There are certain flavor combinations that I find magical.
Sometimes these are flavors that take each other up a notch when combined in sequence – like Roquefort with a good Cabernet Sauvignon. Both the cheese and the wine are excellent alone; yet, when you pair them in the right proportions by eating them sequentially, each one enhances the other.
Sometimes flavors combined together (rather than eating in sequence) modify the individual flavors so much that they seem to create a new taste – like papaya with lime juice. To me, papaya combined with lime creates a hybrid fruit flavor that is superior to either individual flavor.
Other flavor combinations are best used to enhance the flavor of a third food – like great sauces, dressings and marinades.
One of my favorite combinations for enhancing another flavor is lime and cumin – particularly with a bit of fresh cilantro. This Mexican-influenced flavor blend is quite typical of the wonderfully pervasive way that Mexicans use lime in cooking. My Mexican friends have taught me to combine lime with fruits (papaya, melon), seafood (shrimp, squid, crab), meat (chicken), vegetables (corn, avocado) and, of course, tequila (Margarita). I particularly like lime and cumin with chicken – either as a grilling marinade or as a dressing. When used as a dressing, as in the recipe below, I like to include a rich vehicle (like mayonnaise) for better “mouth feel” and to contrast with the tang of the lime.
This is a very easy do-ahead party recipe and is well-suited to a party with typical bite-size hors d’oeuvres. Both the salad and won ton cups can be made the day before and assembled just before guests arrive. (This chicken salad also works as a do-ahead recipe for a light lunch buffet when served in a bowl with small rolls for making sandwiches and perhaps a bit of corn salad.)
Lime-Cumin Chicken Salad in Won Ton Cups
Recipe By: A Global Garnish, LLC
Yield: 40 bite-sized filled won ton cups
2 cups stock, chicken
1 1/4 pounds chicken, boneless
1/2 cup mayonnaise
6 tablespoons lime juice
1 teaspoon chili oil, or to taste
1 teaspoon salt
1 teaspoon cumin
2 teaspoons sugar
1 tablespoons red onion, finely minced
2 tablespoons scallions , minced
1/4 cup cilantro, fresh, chopped
1 package wonton wrappers
1/4 bunch parsley or cilantro, for garnish
1. Bring chicken stock to a boil and return to a very low simmer. Add boneless chicken breasts or chicken tenders (I prefer tenders) and simmer until cooked through. Drain and cool. Chop chicken into fine mince.
NOTE: If you are making large quantities of this recipe or are in a hurry, you can mince the chicken with the chopping blade of a food processor. I prefer the mince chopped with a knife – for appearance (shown in photos here) and texture.

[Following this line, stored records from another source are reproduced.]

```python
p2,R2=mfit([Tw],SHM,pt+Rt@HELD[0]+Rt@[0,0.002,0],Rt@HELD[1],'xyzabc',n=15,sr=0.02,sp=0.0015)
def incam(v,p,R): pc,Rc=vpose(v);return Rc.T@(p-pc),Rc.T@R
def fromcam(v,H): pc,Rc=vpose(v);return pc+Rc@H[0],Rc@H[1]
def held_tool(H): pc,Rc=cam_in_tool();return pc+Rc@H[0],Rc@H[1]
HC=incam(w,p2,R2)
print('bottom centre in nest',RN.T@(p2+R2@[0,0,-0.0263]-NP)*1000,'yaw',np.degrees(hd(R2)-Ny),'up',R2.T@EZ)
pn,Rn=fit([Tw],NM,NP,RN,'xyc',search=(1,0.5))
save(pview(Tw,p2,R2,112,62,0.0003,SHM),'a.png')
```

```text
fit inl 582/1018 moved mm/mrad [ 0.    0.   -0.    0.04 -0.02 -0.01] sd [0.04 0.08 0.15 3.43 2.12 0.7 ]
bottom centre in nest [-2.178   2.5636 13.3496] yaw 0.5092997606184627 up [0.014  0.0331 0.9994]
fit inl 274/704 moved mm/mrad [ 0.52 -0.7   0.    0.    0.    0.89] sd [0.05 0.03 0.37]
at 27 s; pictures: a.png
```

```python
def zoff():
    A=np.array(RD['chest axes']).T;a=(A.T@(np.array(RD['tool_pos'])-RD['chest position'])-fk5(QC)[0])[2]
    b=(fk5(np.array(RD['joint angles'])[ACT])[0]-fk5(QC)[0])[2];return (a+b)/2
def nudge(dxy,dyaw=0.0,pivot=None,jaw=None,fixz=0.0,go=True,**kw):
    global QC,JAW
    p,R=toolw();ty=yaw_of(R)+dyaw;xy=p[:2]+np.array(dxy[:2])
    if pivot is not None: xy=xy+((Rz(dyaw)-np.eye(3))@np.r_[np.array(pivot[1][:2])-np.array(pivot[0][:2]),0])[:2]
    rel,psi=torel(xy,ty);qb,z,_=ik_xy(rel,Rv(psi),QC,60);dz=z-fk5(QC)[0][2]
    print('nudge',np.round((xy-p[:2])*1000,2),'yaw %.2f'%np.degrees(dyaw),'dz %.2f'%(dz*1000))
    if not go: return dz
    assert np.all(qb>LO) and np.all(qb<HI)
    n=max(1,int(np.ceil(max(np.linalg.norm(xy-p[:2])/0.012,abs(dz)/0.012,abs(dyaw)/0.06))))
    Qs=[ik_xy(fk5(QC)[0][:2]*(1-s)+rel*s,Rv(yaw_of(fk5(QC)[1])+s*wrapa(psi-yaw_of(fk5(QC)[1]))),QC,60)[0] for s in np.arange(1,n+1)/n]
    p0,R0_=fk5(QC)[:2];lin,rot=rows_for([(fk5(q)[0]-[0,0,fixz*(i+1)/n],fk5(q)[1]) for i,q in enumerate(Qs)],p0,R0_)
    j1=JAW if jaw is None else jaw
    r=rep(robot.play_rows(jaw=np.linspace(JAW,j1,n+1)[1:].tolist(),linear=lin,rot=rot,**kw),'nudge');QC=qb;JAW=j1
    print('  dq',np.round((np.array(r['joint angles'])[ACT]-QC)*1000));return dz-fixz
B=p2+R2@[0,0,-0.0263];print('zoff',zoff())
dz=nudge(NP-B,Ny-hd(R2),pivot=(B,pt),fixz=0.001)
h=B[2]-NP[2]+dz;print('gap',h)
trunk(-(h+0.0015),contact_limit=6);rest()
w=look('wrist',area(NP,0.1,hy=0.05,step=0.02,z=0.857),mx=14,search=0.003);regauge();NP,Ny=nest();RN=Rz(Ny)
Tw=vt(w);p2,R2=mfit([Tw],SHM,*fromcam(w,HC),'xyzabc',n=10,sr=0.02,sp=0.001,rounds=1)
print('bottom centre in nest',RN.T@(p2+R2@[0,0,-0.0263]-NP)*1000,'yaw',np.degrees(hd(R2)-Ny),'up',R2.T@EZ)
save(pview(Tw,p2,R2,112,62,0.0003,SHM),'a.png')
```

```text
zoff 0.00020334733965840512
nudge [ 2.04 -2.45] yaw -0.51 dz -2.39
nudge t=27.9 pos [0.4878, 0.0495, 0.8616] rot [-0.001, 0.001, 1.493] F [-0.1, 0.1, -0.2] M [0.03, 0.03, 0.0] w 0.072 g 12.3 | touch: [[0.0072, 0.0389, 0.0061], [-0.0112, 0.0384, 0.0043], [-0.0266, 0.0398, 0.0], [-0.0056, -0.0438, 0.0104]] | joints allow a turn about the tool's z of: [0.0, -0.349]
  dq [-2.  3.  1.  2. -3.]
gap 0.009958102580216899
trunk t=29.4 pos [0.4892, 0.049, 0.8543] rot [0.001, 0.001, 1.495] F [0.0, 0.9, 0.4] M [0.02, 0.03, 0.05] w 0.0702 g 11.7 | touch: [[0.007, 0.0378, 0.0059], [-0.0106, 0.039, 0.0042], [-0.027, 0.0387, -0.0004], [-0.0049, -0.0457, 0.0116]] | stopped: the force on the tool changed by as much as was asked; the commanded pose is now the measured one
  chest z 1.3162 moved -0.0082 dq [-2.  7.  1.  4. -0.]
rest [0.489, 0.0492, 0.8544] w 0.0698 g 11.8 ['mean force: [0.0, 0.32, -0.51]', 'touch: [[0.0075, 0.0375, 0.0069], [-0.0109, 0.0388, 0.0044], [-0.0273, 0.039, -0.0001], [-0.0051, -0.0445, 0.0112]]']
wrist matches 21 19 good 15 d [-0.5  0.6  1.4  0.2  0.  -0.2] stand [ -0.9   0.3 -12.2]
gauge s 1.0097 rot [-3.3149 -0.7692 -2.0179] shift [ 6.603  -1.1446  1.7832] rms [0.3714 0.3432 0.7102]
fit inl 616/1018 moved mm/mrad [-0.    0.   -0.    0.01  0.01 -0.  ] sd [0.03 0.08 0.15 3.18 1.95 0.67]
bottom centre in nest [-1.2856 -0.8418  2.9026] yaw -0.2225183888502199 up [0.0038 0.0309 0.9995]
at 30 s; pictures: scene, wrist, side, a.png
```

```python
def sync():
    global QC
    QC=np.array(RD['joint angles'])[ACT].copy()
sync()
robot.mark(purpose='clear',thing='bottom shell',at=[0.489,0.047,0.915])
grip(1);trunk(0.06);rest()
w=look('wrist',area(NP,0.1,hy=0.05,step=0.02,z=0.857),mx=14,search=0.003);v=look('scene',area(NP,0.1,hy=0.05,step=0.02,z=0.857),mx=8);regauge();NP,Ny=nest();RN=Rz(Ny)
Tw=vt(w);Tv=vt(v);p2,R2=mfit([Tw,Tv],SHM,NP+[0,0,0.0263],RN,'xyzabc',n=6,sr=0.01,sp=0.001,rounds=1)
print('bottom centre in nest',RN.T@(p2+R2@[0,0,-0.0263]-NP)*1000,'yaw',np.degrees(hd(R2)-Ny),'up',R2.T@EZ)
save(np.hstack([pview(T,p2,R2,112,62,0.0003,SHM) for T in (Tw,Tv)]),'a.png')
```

But sometimes there just isn’t enough time to do the manual chopping.
2. While chicken is cooling, mx the mayonnaise with the lime juice, chili oil, salt, cumin and sugar. (Use less salt if you are making this salad for sandwiches rather than bite-sized tastes, where you want a bit more flavor punch). Mix in the red onion, scallions and cilantro. Add the minced chicken. (For food safety, always be sure foods are completely cool before adding to mayonnaise). Taste for seasoning and adjust if needed. Chill in refrigerator. Can be made one day ahead.
3. While chicken salad is chilling and flavors blending, make the wonton cups. These will be baked in mini-muffin tins. I recommend Demarle Flexipan mini-muffin pans as greasing is unnecessary and wonton cups can be easily removed without breaking. If you use metal pans, brush pan with a bit of vegetable oil.
4. Preheat the oven at 370 degrees. Use the square won tons right out of the package (3 1/4 inch squares) or use a round cutter to trim the squares so they fit below the top of the muffin cups. The advantage of squares is that they look pretty, but you’ll need to keep a close eye on the baking time to avoid burning the corners. The rounds bake more easily and form nice neat little cups but don’t have the elegant appearance of the squares.
5. Put won tons in the muffin cups.
Bake about 7-8 minutes. Remove from oven and cool in the pan. Remove from pan and store in air tight container until ready to use.
6. Fill won ton cups with a spoonful of chicken salad. Use a small spoon to avoid getting salad on the cup edges. Garnish with a small sprig of parsley or cilantro. If necessary, chill (covered) in the refrigerator for up to an 2 hours. Best made as close to serving as possible.
NOTE: This recipe can be made a day ahead. Store the finished chicken salad in the refrigerator; keep baked won tons in an air-right container at room temperature; and have a bunch of washed parsley or cilantro for garnishes.